陸豐喊了一聲,帶著聚集在門口的長清公司人馬,一路向樓下沖去。
大約不到一分鐘后,陸豐帶著十幾個人從主樓側門殺了出來,扭頭掃視著大院,一眼就盯上了正喊人撤退的蘇天御。
陸豐見到蘇天御后,一言不發,只目光陰狠地持刀沖了過去,而蘇天御此刻所站的位置,正是捂著尾巴骨的白宏伯旁邊。
白宏伯在這場斗毆里,可以說是非常慘了,不但挨了刀,還差點摔成了半身不遂,所以一看見陸豐,立即就喊了一聲:“給我干他!”
身邊的十幾個人聞聲拿著兇器就沖了過去,雙方碰面后,瞬間毆打在了一塊。但令白宏伯和蘇天御沒想到的是,陸豐之勇根本不可力敵。
陸豐打架的方式根本與常人不一樣,他見刀砍來根本不會身體大幅度躲避,而是腳步不停,很冷靜地向前邁步。
“唰!”
左側一名白家子弟,拿刀沖著陸豐身體砍去,后者只邁了一步,身體一轉就側了過來,隨即猛然抬起胳膊,既果斷又很準的一刀就反砍了回去。
“噗嗤!”
白家子弟當場被砍得右臉頰崩裂,鮮血淋漓。
陸豐一腳踹在對方胸口,將其蹬飛在地后,低頭再補兩刀,砍的全是對方臉頰。
白家子弟驚懼,本能向后閃躲,陸豐腳步沉穩,舉刀沖著距離自己最近一人,佯裝還要再剁,而后者本能抬刀阻擋,并向后躲避。
“噗嗤!”
陸豐拿刀斜著向上一挑,對方手腕當場被劃開,露出森森白骨。
雙方碰面也就六七秒的功夫,陸豐連續干倒四人后,渾身一下打沒挨地沖出人群,直奔蘇天御所在的位置。
白宏伯見陸豐如此生猛,掉頭就跑,但一抬頭卻發現,蘇天御跑得比他還快,就在他前面晃悠。
陸豐一路追砍,又干倒白家兩人,白宏伯直接嚇得尾巴骨當場痊愈,不停地罵道:“小蘇,小蘇,你踏馬往旁邊跑啊,別在我前面,草泥馬……!”
“大哥,組織人回家,先回去。”蘇天御根本不理會白宏伯,連續沖著蘇天南喊了幾聲,用最快的速度跑出了大院。

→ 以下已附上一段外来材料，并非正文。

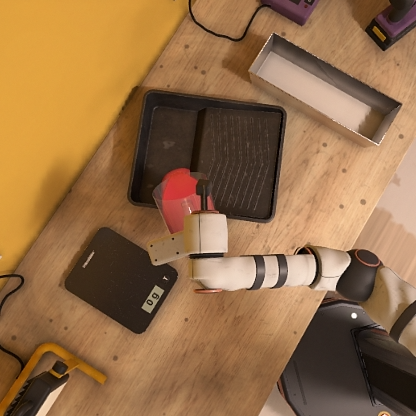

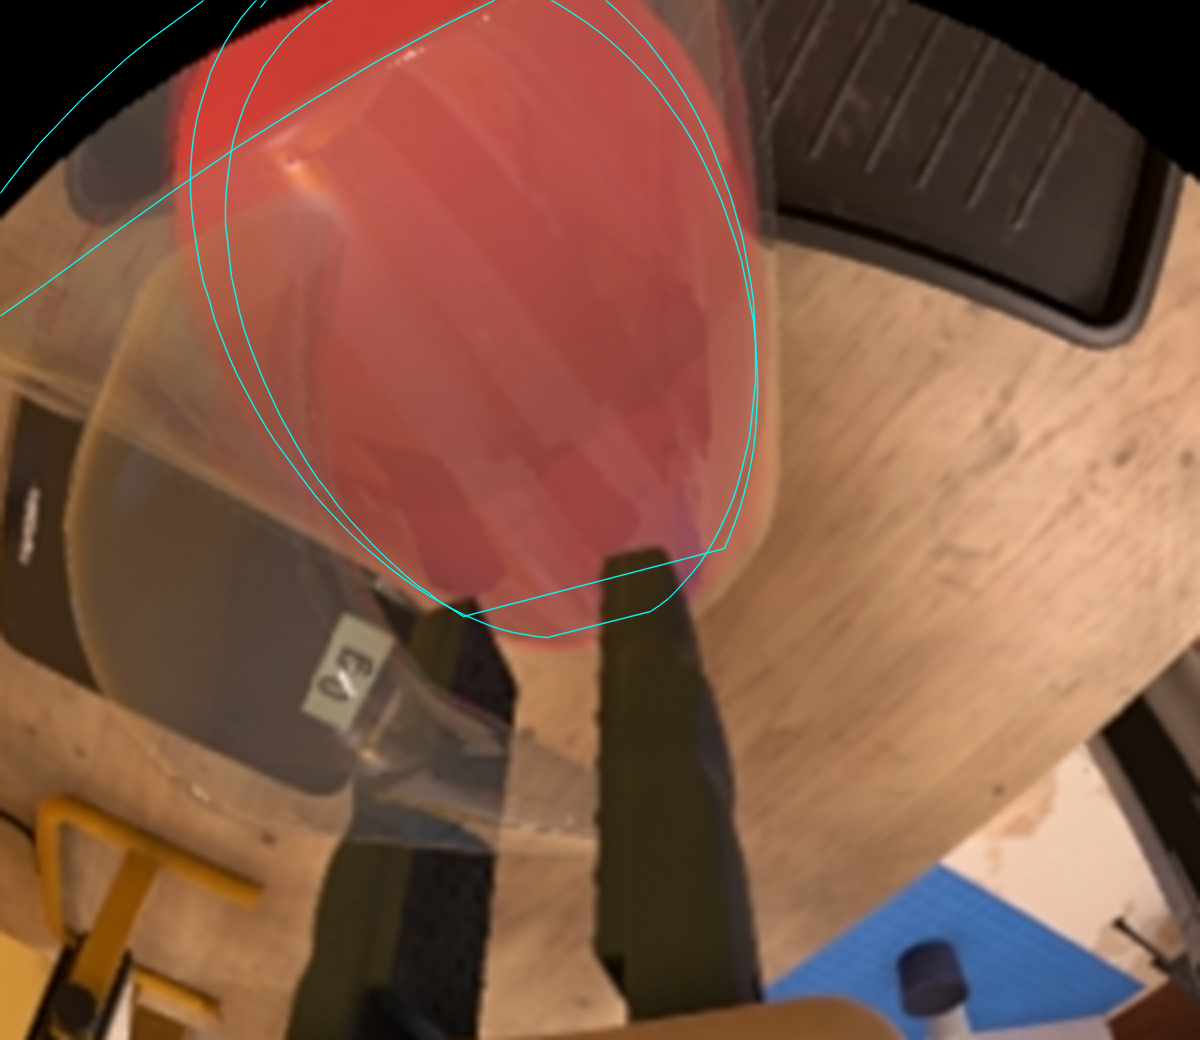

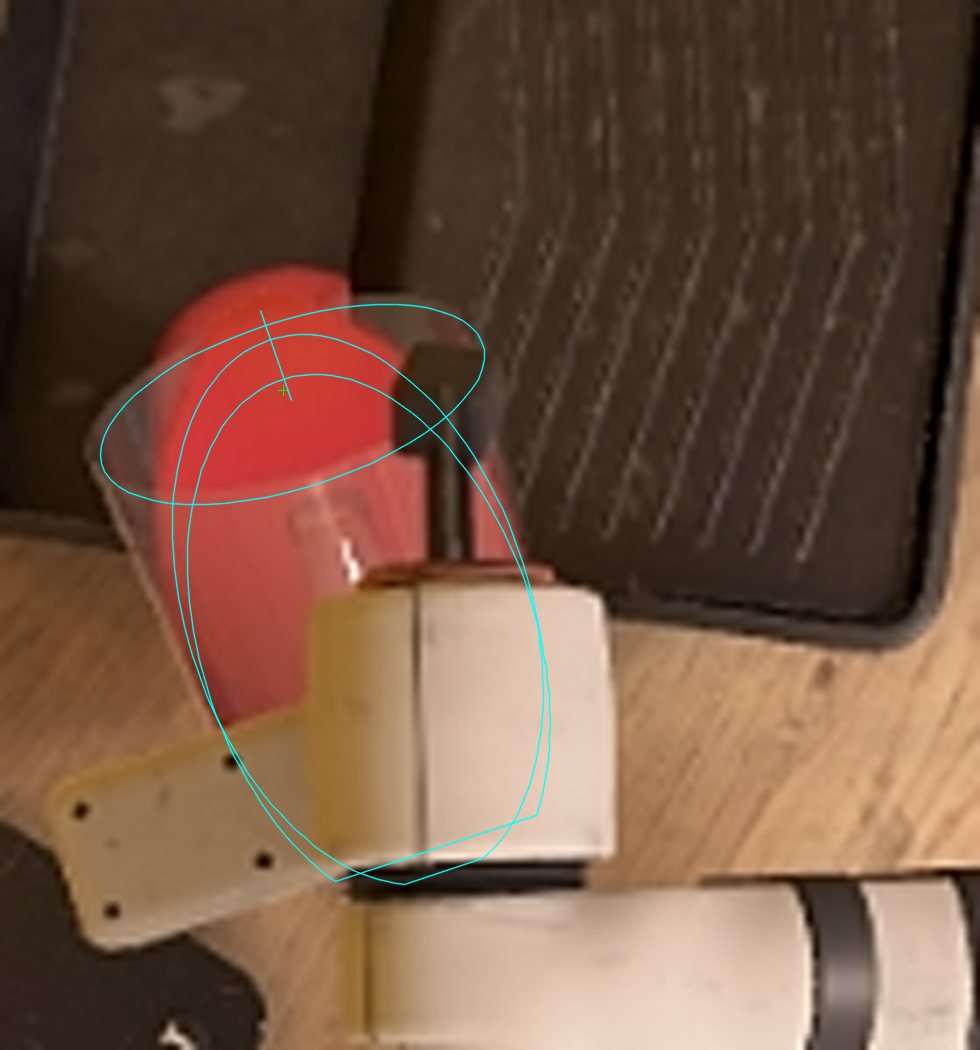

陸豐一路追攆,但卻發現蘇天御體力極好,就好似職業田徑隊的,一時間也很難追上。
蘇天御根本不想跟陸豐這樣的人玩命,更何況對方人還多。他連續跑了足足半條街后,回頭一看陸豐竟然還在追他。
情急之下,蘇天御轉了個彎,一扭頭見到路邊停著一輛紅色轎車,來不及多想,兩步竄過去,拽開車門就坐上了汽車,抬頭喊道:“開車,快開車!”
正駕駛上,一位大眼美女拿著冰激凌,目瞪口呆地扭頭喝問道:“你干嘛啊?!”
“臟幫干群架,你趕緊開車,不然后面的人追上來,能把你乳腺都給挑了!”蘇天御急迫地吼道。